8. Pakai sarung tangan steril atau desinfeksi tingkat tinggi dan ulangi KBI.
9. Jika uterus tidak berkontraksi dalam waktu 1 sampai 2 menit, segera
rujuk ibu karena ini merupakan bukan atonia uteri sederhana. Ibu
membutuhkan tindakan gawatdarurat di fasilitas kesehatan rujukan yang
mampu melakukan tindakan operasi dan transfusi darah.

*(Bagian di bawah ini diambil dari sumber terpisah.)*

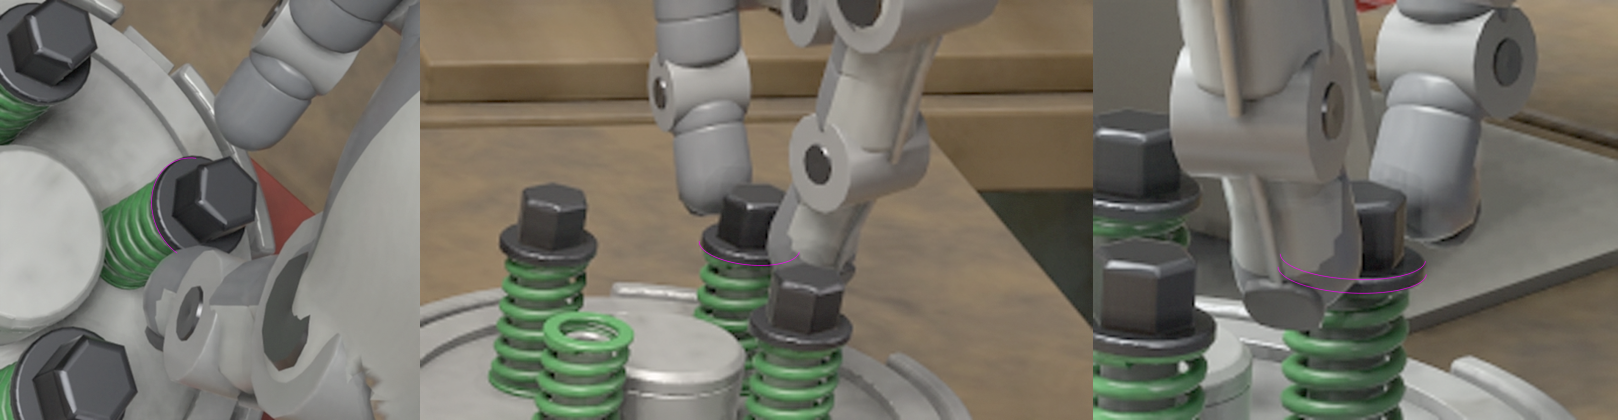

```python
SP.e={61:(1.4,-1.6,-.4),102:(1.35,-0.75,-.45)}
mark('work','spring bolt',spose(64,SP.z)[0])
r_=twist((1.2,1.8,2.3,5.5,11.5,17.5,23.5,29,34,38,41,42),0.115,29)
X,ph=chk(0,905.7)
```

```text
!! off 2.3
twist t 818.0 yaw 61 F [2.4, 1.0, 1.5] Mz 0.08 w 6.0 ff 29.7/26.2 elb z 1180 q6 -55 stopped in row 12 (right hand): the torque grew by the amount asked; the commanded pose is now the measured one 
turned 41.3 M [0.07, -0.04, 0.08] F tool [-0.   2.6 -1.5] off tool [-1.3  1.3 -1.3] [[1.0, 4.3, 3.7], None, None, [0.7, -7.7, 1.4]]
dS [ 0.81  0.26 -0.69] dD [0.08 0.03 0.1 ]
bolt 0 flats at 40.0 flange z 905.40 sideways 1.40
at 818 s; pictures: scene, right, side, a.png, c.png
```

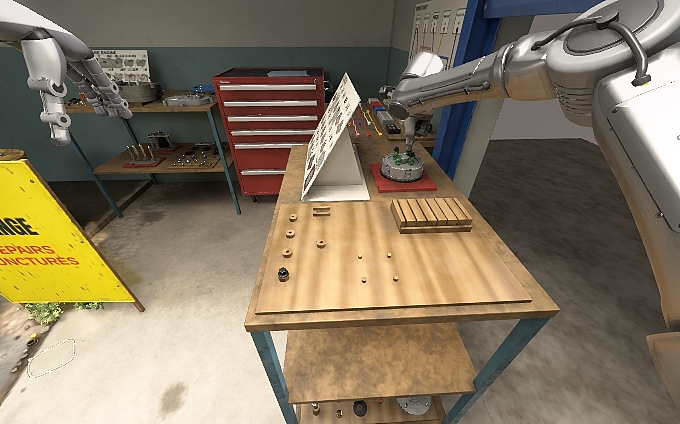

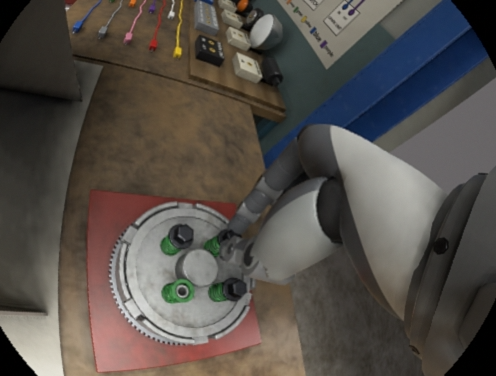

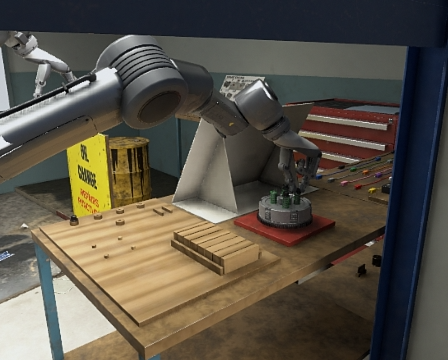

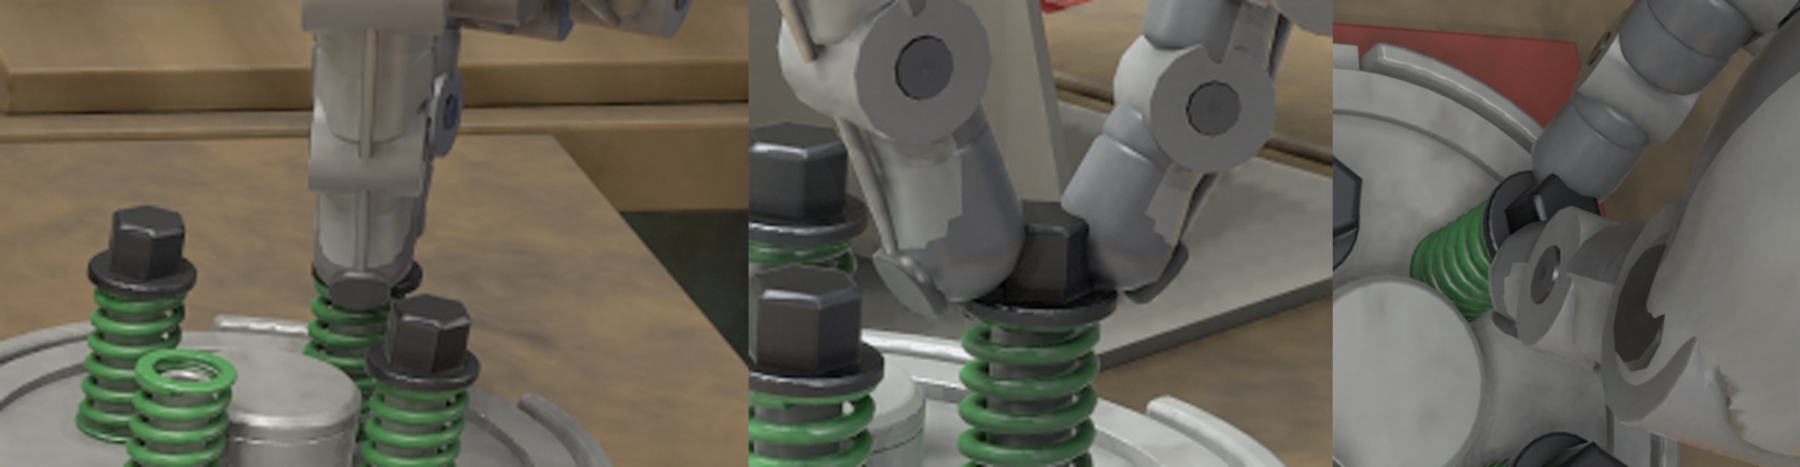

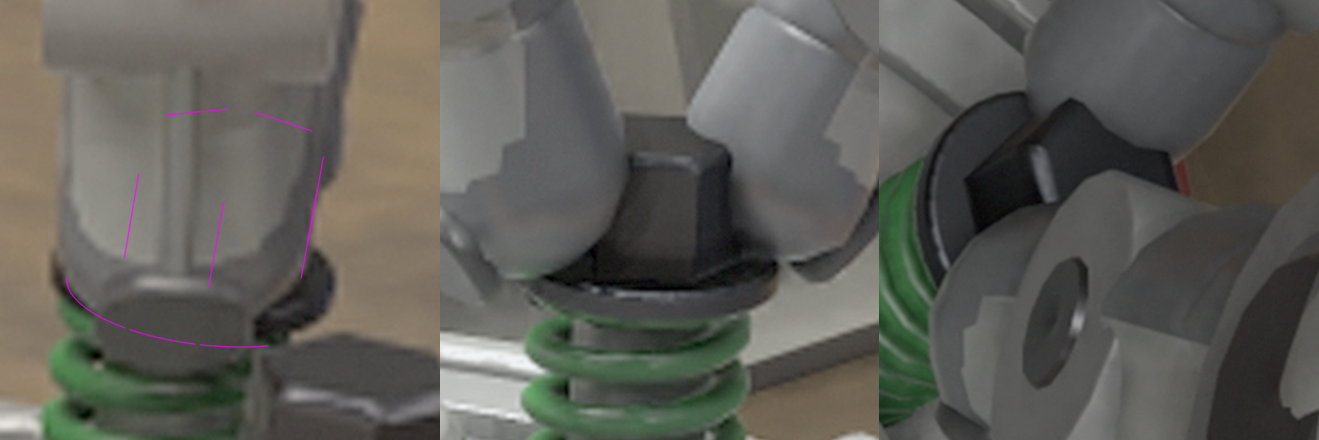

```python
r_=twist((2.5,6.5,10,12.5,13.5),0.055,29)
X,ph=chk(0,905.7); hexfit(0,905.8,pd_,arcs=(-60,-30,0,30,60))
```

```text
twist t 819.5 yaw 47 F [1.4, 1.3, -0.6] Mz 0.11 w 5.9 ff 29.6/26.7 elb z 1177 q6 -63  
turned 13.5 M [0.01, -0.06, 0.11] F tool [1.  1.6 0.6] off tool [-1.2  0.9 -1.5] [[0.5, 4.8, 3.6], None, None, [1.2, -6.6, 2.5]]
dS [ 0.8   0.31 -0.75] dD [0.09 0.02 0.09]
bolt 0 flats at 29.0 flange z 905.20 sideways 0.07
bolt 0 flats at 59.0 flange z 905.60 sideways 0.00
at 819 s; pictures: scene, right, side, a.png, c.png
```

10.Sambil membawa ibu ke tempat rujukan, teruskan tindakan KBI dan
infus cairan hingga ibu tiba di tempat rujukan. Infus 500 ml pertama
dihabiskan dalam waktu 10 menit.Berikan tambahan 500 ml/jam hingga
tiba di tempat rujukan atau hingga jumlah cairan yang diinfuskan
mencapai 1,5 L dan kemudian lanjutkan dalam jumlah 125cc/jam. Jika
cairan infus tidak cukup, infuskan 500 ml (botol kedua) cairan infus
dengan tetesan sedang dan ditambah dengan pemberian cairan secara oral
untuk rehidrasi.

Tanda dan gejala atonia uteri


1) Perdarahan pervaginam Perdarahan yang sangat banyak dan darah tidak
merembes. Peristiwa sering terjadi pada kondisi ini adalah darah keluar
disertai gumpalan disebabkan tromboplastin sudah tidak mampu lagi
sebagai anti pembeku darah
2) Konsistensi rahim lunak Gejala ini merupakan gejala terpenting/khas
atonia dan yang membedakan atonia dengan penyebab perdarahan yang
lainnya 3)
3) Fundus uteri naik
4) Terdapat tanda-tanda syok
 Nadi cepat dan lemah (110 kali/ menit atau lebih)  
 Tekanan darah sangat rendah : tekanan sistolik < 90 mmHg
 Pucat
 Keriangat/ kulit terasa dingin dan lembap
 Pernafasan cepat frekuensi30 kali/ menit atau lebih
Gelisah, binggung atau kehilangan kesadaran g.